Приговор Фавасу также подчеркивает разницу между символическим центром и периферией. Дело не только в том, что, будучи частью двора, моралист мог позволить себе большее, чем сельский священник. На периферии, будь то Мец или Отен, где конфессиональные проблемы накладывались на подспудный антагонизм по отношению к центральной власти - не будем забывать, что Бургундия вошла в состав французского королевства в конце XV века, а Лотарингия - в середине XVI века - страх неправильного поведения был, по-видимому, куда более острым, чем в Париже. Это отчасти подтверждается тем, что Людовик, отнюдь не благоволивший к либертинам и разудалым аббатам, безоговорочно оправдывает Шарля Фаваса, несмотря на все его выходки.

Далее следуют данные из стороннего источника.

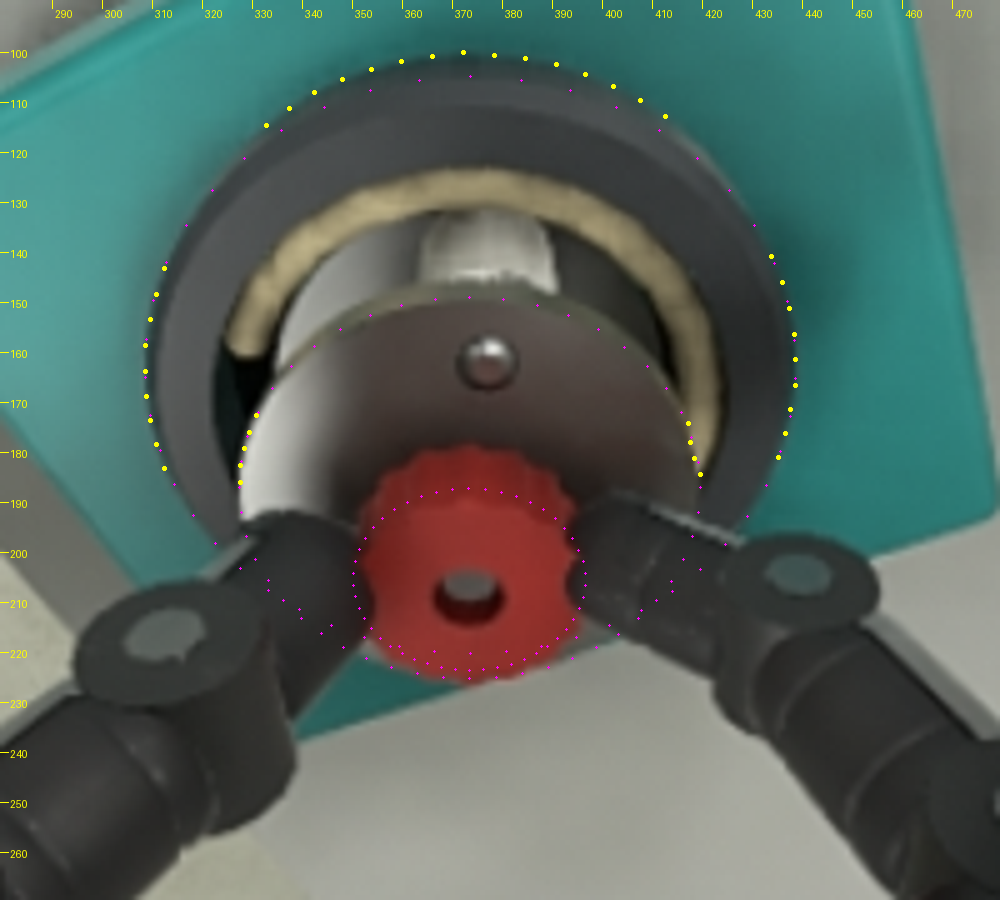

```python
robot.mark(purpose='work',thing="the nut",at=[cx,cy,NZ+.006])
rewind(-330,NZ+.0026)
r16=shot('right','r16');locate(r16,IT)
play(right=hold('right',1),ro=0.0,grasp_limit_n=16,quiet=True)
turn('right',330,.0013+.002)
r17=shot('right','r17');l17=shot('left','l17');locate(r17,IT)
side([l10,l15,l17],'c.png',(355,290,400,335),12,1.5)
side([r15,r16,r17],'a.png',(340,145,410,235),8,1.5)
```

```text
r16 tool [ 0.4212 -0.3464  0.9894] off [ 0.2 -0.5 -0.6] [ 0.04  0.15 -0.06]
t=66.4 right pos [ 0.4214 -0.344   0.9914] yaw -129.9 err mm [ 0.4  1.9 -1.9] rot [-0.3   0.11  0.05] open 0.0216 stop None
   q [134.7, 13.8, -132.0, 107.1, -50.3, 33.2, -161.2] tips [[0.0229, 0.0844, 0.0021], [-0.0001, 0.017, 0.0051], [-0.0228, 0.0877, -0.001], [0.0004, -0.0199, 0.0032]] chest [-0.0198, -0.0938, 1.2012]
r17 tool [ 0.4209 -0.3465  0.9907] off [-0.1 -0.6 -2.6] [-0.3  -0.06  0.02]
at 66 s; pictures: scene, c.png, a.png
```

До сих пор мы в большей степени обращали внимания на жесты и поведение, хотя, как видно из приговора лотарингскому кюре, он был осужден за богохульство, то есть за слова. В грамоте о помиловании, помимо высказывания о мессе, упомянуто два случая, когда он "клялся и хулил священное имя Господа"32. Это стандартная формулировка, которую мы уже встречали в деле Ноэля Дешаржа, который "божился и возводил хулу на священное имя Господа". Как правило, письменные документы избегают фиксировать конкретные выражения, однако в допросе Дешаржа они все-таки содержаться, хотя в слегка в редуцированном виде:
31. Ср. с явно ориентирующейся на Лабрюйера более поздней критикой того же обычая: "В наших храмах мы видим нечестивцев, которые, забыв о почтении к Божьему Величию, без колебания поворачиваются спиной к алтарю, чтобы поклоняться земным светилам; это грабители, совершающие неслыханное святотатство, пытаясь украсть славу и почитание, причитающиеся одному Творцу" (Proust C. (1703) Instructions morales touchant l'obligation ou sont tous les chrétiens de santifier les jours de dimanches et les fêtes, p.139. Bordeaux: S. de la Court).

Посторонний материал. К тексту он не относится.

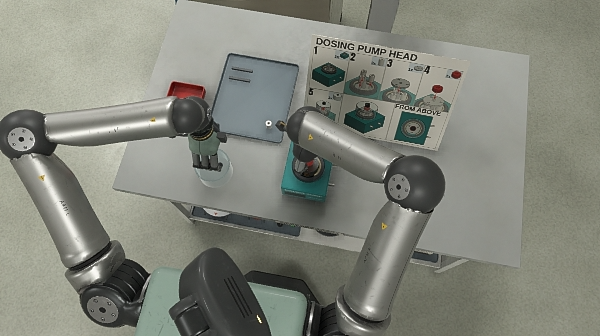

32. Brulé, A. Blasphème et sacrilège devant la justice de Metz (XIIème-XVIIème siècles), p. 175.
стр. 64
Спрошено: правда ли что, несмотря на <...> запреты он продолжал клясться и божиться, хуля священное имя Господа подобными словами: клянусь смертью, кровью, я отвергаю - и добавляя к ним "Господа", и другие столь чудовищные вещи, что их и произнести нельзя33.

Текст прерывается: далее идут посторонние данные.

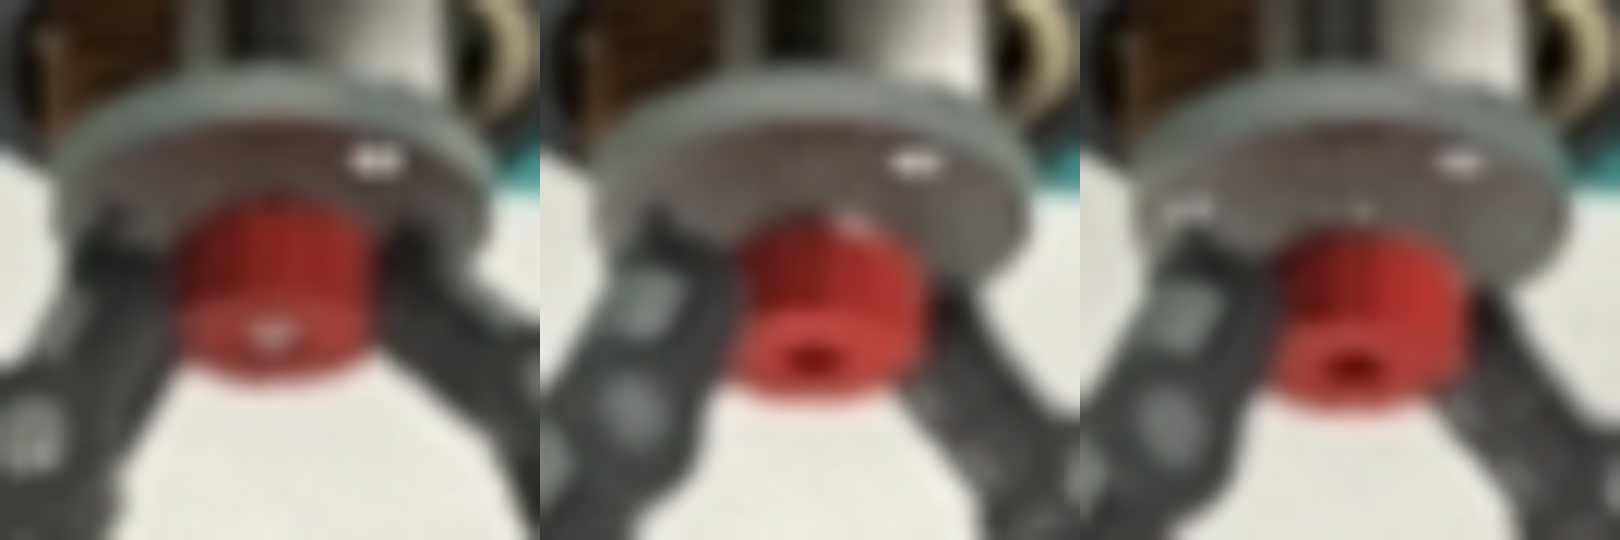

Речь идет о расхожих клятвах (mortdieu, par le sang de Dieu), которые, по свидетельству современников, встречались на каждом шагу. Выбранный способ их цитирования "по частям" показывает, что проблему представляло не только их содержание (оно пересказывается), но и форма, по-видимому, воспринимавшаяся как магическая, а потому опасная. При этом сила клятвы зависела от того, к какому таинству она отсылала, отсюда предпочтение крови, смерти и разных частей тела господня, тогда как открыто признаваемая Ноэлем божба "дважды клянусь любовью к Господу" проигрывает как риторически, так и по части эффективности.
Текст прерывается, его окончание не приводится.